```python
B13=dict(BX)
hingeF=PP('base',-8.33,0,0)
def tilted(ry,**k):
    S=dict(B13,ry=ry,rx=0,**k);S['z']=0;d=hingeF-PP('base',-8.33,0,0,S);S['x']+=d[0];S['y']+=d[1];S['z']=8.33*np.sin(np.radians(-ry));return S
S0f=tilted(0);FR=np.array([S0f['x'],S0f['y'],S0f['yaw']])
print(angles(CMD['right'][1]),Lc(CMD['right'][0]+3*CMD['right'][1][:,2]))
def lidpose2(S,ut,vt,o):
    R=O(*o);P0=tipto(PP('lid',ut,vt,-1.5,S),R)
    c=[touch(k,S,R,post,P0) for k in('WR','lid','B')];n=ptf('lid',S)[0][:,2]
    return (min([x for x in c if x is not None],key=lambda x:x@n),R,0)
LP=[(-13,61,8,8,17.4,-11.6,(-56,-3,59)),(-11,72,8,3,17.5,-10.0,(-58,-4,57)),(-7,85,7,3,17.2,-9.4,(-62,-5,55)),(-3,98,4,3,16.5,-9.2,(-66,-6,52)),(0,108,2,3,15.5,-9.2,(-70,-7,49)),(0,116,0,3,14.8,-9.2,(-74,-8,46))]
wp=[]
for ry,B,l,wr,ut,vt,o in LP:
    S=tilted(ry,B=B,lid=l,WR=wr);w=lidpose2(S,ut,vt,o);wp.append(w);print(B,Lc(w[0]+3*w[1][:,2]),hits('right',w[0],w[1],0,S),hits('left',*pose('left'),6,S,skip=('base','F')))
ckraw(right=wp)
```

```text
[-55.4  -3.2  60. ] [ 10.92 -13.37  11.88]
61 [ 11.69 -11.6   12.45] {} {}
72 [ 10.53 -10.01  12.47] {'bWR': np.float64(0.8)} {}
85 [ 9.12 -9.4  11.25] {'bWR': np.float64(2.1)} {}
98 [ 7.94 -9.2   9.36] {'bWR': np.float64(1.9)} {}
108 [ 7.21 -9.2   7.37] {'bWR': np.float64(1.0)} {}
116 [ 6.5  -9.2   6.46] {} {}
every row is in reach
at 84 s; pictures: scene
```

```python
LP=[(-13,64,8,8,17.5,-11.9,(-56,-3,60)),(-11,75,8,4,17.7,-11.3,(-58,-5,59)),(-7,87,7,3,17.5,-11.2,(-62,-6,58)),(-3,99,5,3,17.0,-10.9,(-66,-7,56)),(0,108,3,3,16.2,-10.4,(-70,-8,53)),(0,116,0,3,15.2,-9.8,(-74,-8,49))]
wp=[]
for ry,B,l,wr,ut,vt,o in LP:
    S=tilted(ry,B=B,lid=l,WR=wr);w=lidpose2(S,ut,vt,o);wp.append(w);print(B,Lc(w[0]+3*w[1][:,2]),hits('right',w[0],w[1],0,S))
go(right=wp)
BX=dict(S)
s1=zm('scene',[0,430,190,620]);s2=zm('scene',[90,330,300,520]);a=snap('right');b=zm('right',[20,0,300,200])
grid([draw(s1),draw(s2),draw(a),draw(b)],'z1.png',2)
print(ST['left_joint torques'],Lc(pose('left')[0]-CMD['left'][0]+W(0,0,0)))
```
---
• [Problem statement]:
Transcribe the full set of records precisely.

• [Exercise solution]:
```python
B13=dict(BX)
hingeF=PP('base',-8.33,0,0)
def tilted(ry,**k):
    S=dict(B13,ry=ry,rx=0,**k);S['z']=0;d=hingeF-PP('base',-8.33,0,0,S);S['x']+=d[0];S['y']+=d[1];S['z']=8.33*np.sin(np.radians(-ry));return S
S0f=tilted(0);FR=np.array([S0f['x'],S0f['y'],S0f['yaw']])
print(angles(CMD['right'][1]),Lc(CMD['right'][0]+3*CMD['right'][1][:,2]))
def lidpose2(S,ut,vt,o):
    R=O(*o);P0=tipto(PP('lid',ut,vt,-1.5,S),R)
    c=[touch(k,S,R,post,P0) for k in('WR','lid','B')];n=ptf('lid',S)[0][:,2]
    return (min([x for x in c if x is not None],key=lambda x:x@n),R,0)
LP=[(-13,61,8,8,17.4,-11.6,(-56,-3,59)),(-11,72,8,3,17.5,-10.0,(-58,-4,57)),(-7,85,7,3,17.2,-9.4,(-62,-5,55)),(-3,98,4,3,16.5,-9.2,(-66,-6,52)),(0,108,2,3,15.5,-9.2,(-70,-7,49)),(0,116,0,3,14.8,-9.2,(-74,-8,46))]
wp=[]
for ry,B,l,wr,ut,vt,o in LP:
    S=tilted(ry,B=B,lid=l,WR=wr);w=lidpose2(S,ut,vt,o);wp.append(w);print(B,Lc(w[0]+3*w[1][:,2]),hits('right',w[0],w[1],0,S),hits('left',*pose('left'),6,S,skip=('base','F')))
ckraw(right=wp)
```

```text
[-55.4  -3.2  60. ] [ 10.92 -13.37  11.88]
61 [ 11.69 -11.6   12.45] {} {}
72 [ 10.53 -10.01  12.47] {'bWR': np.float64(0.8)} {}
85 [ 9.12 -9.4  11.25] {'bWR': np.float64(2.1)} {}
98 [ 7.94 -9.2   9.36] {'bWR': np.float64(1.9)} {}
108 [ 7.21 -9.2   7.37] {'bWR': np.float64(1.0)} {}
116 [ 6.5  -9.2   6.46] {} {}
every row is in reach
at 84 s; pictures: scene
```

```python
LP=[(-13,64,8,8,17.5,-11.9,(-56,-3,60)),(-11,75,8,4,17.7,-11.3,(-58,-5,59)),(-7,87,7,3,17.5,-11.2,(-62,-6,58)),(-3,99,5,3,17.0,-10.9,(-66,-7,56)),(0,108,3,3,16.2,-10.4,(-70,-8,53)),(0,116,0,3,15.2,-9.8,(-74,-8,49))]
wp=[]
for ry,B,l,wr,ut,vt,o in LP:
    S=tilted(ry,B=B,lid=l,WR=wr);w=lidpose2(S,ut,vt,o);wp.append(w);print(B,Lc(w[0]+3*w[1][:,2]),hits('right',w[0],w[1],0,S))
go(right=wp)
BX=dict(S)
s1=zm('scene',[0,430,190,620]);s2=zm('scene',[90,330,300,520]);a=snap('right');b=zm('right',[20,0,300,200])
grid([draw(s1),draw(s2),draw(a),draw(b)],'z1.png',2)
print(ST['left_joint torques'],Lc(pose('left')[0]-CMD['left'][0]+W(0,0,0)))
```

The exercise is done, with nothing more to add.